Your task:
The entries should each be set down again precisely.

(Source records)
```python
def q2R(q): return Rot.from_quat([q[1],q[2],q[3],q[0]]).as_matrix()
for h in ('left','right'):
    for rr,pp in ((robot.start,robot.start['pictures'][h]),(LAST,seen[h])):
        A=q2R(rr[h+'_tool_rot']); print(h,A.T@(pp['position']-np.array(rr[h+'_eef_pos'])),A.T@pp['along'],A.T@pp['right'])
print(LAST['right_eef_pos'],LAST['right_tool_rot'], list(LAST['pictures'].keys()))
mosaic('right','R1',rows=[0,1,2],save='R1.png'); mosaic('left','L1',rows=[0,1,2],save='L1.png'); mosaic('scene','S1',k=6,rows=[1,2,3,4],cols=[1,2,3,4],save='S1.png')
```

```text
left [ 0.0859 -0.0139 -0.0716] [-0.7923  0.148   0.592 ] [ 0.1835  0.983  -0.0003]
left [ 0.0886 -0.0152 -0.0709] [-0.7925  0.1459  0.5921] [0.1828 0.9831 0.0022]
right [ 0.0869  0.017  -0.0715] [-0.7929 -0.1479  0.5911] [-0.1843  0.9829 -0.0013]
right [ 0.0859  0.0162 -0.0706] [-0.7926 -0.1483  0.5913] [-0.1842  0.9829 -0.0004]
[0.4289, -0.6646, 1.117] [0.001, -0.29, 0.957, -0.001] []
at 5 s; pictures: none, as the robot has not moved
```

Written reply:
```python
def q2R(q): return Rot.from_quat([q[1],q[2],q[3],q[0]]).as_matrix()
for h in ('left','right'):
    for rr,pp in ((robot.start,robot.start['pictures'][h]),(LAST,seen[h])):
        A=q2R(rr[h+'_tool_rot']); print(h,A.T@(pp['position']-np.array(rr[h+'_eef_pos'])),A.T@pp['along'],A.T@pp['right'])
print(LAST['right_eef_pos'],LAST['right_tool_rot'], list(LAST['pictures'].keys()))
mosaic('right','R1',rows=[0,1,2],save='R1.png'); mosaic('left','L1',rows=[0,1,2],save='L1.png'); mosaic('scene','S1',k=6,rows=[1,2,3,4],cols=[1,2,3,4],save='S1.png')
```

```text
left [ 0.0859 -0.0139 -0.0716] [-0.7923  0.148   0.592 ] [ 0.1835  0.983  -0.0003]
left [ 0.0886 -0.0152 -0.0709] [-0.7925  0.1459  0.5921] [0.1828 0.9831 0.0022]
right [ 0.0869  0.017  -0.0715] [-0.7929 -0.1479  0.5911] [-0.1843  0.9829 -0.0013]
right [ 0.0859  0.0162 -0.0706] [-0.7926 -0.1483  0.5913] [-0.1842  0.9829 -0.0004]
[0.4289, -0.6646, 1.117] [0.001, -0.29, 0.957, -0.001] []
at 5 s; pictures: none, as the robot has not moved
```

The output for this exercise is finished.